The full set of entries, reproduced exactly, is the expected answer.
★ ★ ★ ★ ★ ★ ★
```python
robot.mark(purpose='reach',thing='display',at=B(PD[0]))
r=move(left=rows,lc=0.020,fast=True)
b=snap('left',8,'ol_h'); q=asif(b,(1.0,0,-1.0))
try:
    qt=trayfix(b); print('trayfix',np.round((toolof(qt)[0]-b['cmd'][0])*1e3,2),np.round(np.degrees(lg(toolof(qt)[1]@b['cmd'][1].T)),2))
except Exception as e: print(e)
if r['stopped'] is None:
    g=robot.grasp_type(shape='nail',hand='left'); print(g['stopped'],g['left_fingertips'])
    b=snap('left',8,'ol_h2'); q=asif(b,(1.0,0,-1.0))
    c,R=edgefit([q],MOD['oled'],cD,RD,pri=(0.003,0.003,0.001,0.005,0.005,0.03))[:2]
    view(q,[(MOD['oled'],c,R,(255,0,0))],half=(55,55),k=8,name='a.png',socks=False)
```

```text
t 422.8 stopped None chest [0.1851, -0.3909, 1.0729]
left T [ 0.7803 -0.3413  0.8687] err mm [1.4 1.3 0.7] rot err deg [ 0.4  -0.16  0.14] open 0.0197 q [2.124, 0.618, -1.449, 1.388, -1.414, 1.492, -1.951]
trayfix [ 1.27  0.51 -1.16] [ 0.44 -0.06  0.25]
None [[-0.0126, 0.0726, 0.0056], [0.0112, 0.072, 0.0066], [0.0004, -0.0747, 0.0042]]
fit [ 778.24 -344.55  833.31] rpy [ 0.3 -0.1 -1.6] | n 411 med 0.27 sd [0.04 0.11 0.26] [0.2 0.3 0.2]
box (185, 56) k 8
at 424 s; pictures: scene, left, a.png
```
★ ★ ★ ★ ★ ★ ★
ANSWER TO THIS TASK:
```python
robot.mark(purpose='reach',thing='display',at=B(PD[0]))
r=move(left=rows,lc=0.020,fast=True)
b=snap('left',8,'ol_h'); q=asif(b,(1.0,0,-1.0))
try:
    qt=trayfix(b); print('trayfix',np.round((toolof(qt)[0]-b['cmd'][0])*1e3,2),np.round(np.degrees(lg(toolof(qt)[1]@b['cmd'][1].T)),2))
except Exception as e: print(e)
if r['stopped'] is None:
    g=robot.grasp_type(shape='nail',hand='left'); print(g['stopped'],g['left_fingertips'])
    b=snap('left',8,'ol_h2'); q=asif(b,(1.0,0,-1.0))
    c,R=edgefit([q],MOD['oled'],cD,RD,pri=(0.003,0.003,0.001,0.005,0.005,0.03))[:2]
    view(q,[(MOD['oled'],c,R,(255,0,0))],half=(55,55),k=8,name='a.png',socks=False)
```

```text
t 422.8 stopped None chest [0.1851, -0.3909, 1.0729]
left T [ 0.7803 -0.3413  0.8687] err mm [1.4 1.3 0.7] rot err deg [ 0.4  -0.16  0.14] open 0.0197 q [2.124, 0.618, -1.449, 1.388, -1.414, 1.492, -1.951]
trayfix [ 1.27  0.51 -1.16] [ 0.44 -0.06  0.25]
None [[-0.0126, 0.0726, 0.0056], [0.0112, 0.072, 0.0066], [0.0004, -0.0747, 0.0042]]
fit [ 778.24 -344.55  833.31] rpy [ 0.3 -0.1 -1.6] | n 411 med 0.27 sd [0.04 0.11 0.26] [0.2 0.3 0.2]
box (185, 56) k 8
at 424 s; pictures: scene, left, a.png
```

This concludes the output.